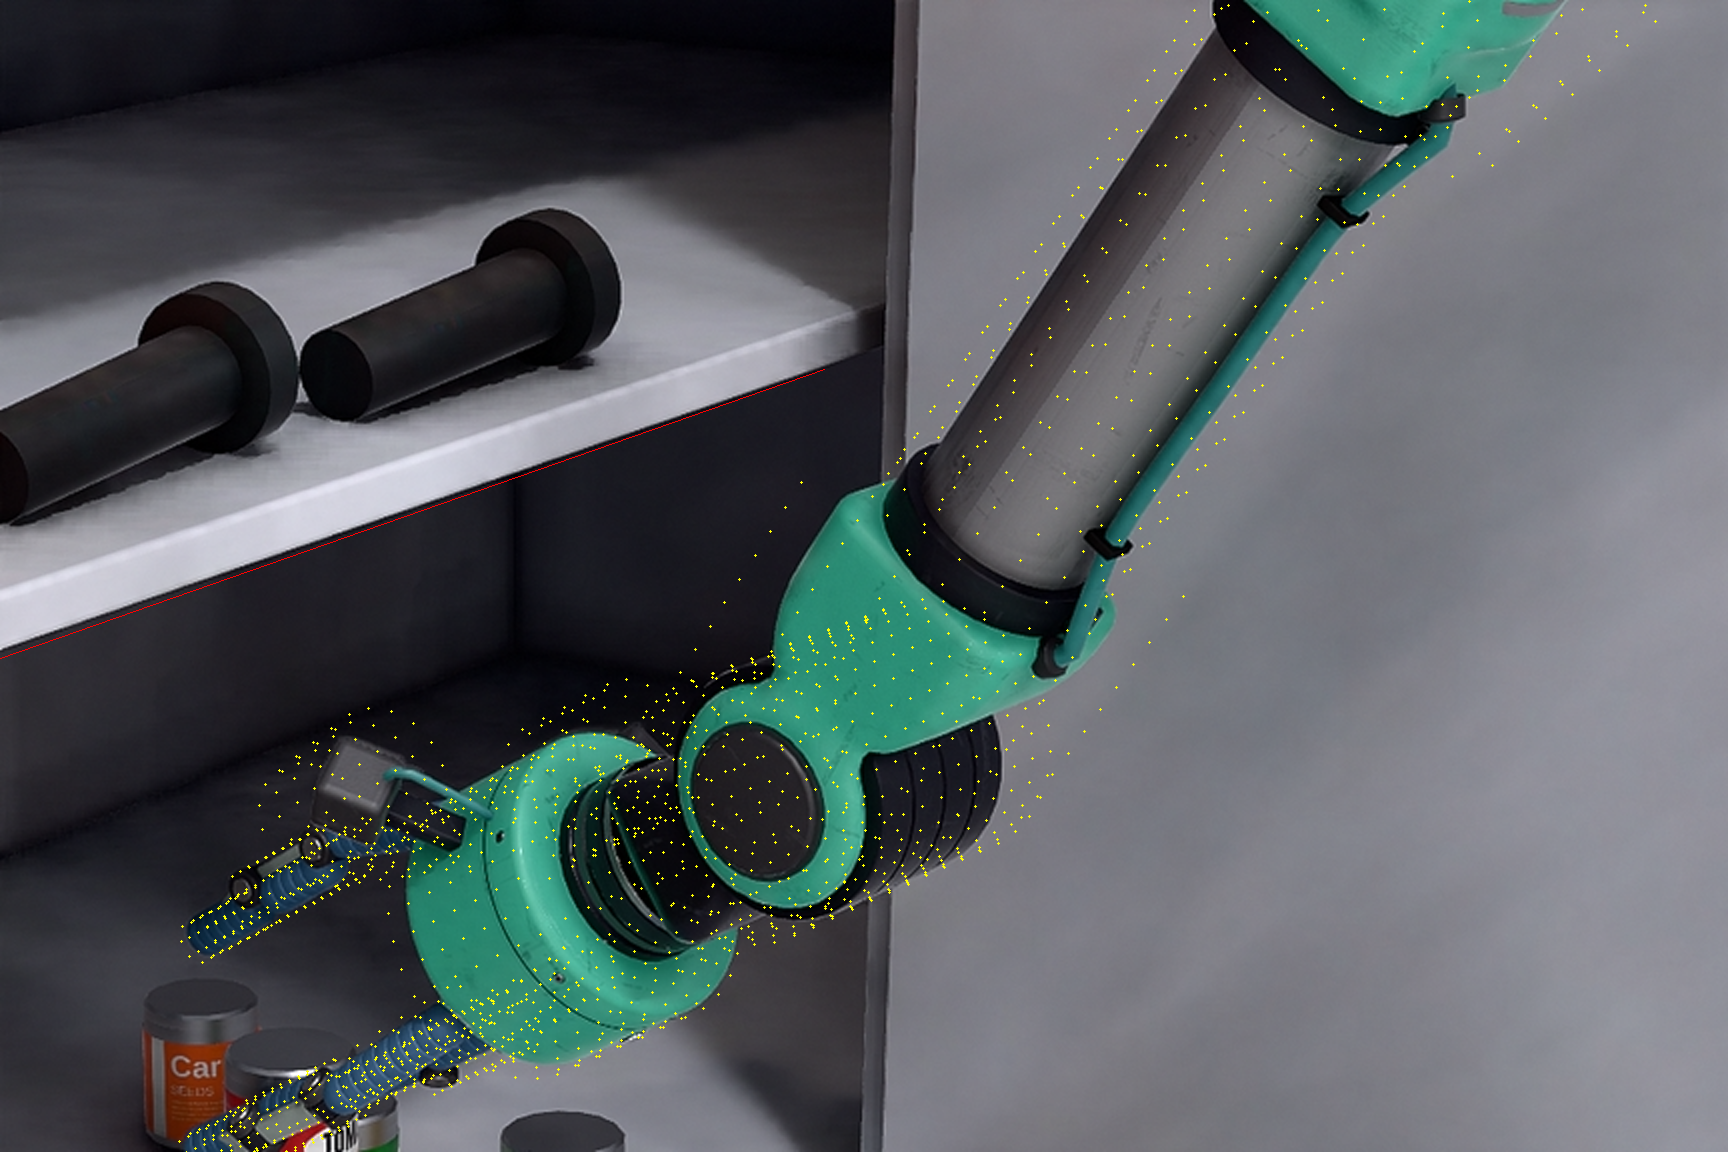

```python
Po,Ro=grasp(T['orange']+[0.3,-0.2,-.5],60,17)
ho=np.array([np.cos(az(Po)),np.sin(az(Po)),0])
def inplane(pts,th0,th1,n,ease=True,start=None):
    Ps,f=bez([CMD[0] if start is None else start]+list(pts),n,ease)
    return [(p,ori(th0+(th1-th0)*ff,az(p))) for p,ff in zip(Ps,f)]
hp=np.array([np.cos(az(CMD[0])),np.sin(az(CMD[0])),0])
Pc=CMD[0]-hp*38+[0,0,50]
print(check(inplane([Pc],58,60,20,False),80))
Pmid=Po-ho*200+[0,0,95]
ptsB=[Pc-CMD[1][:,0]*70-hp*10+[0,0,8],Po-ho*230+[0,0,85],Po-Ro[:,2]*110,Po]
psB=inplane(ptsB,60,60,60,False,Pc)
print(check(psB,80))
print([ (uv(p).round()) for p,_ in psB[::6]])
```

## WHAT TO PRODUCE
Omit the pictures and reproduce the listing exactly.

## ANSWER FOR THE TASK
```python
Po,Ro=grasp(T['orange']+[0.3,-0.2,-.5],60,17)
ho=np.array([np.cos(az(Po)),np.sin(az(Po)),0])
def inplane(pts,th0,th1,n,ease=True,start=None):
    Ps,f=bez([CMD[0] if start is None else start]+list(pts),n,ease)
    return [(p,ori(th0+(th1-th0)*ff,az(p))) for p,ff in zip(Ps,f)]
hp=np.array([np.cos(az(CMD[0])),np.sin(az(CMD[0])),0])
Pc=CMD[0]-hp*38+[0,0,50]
print(check(inplane([Pc],58,60,20,False),80))
Pmid=Po-ho*200+[0,0,95]
ptsB=[Pc-CMD[1][:,0]*70-hp*10+[0,0,8],Po-ho*230+[0,0,85],Po-Ro[:,2]*110,Po]
psB=inplane(ptsB,60,60,60,False,Pc)
print(check(psB,80))
print([ (uv(p).round()) for p,_ in psB[::6]])
```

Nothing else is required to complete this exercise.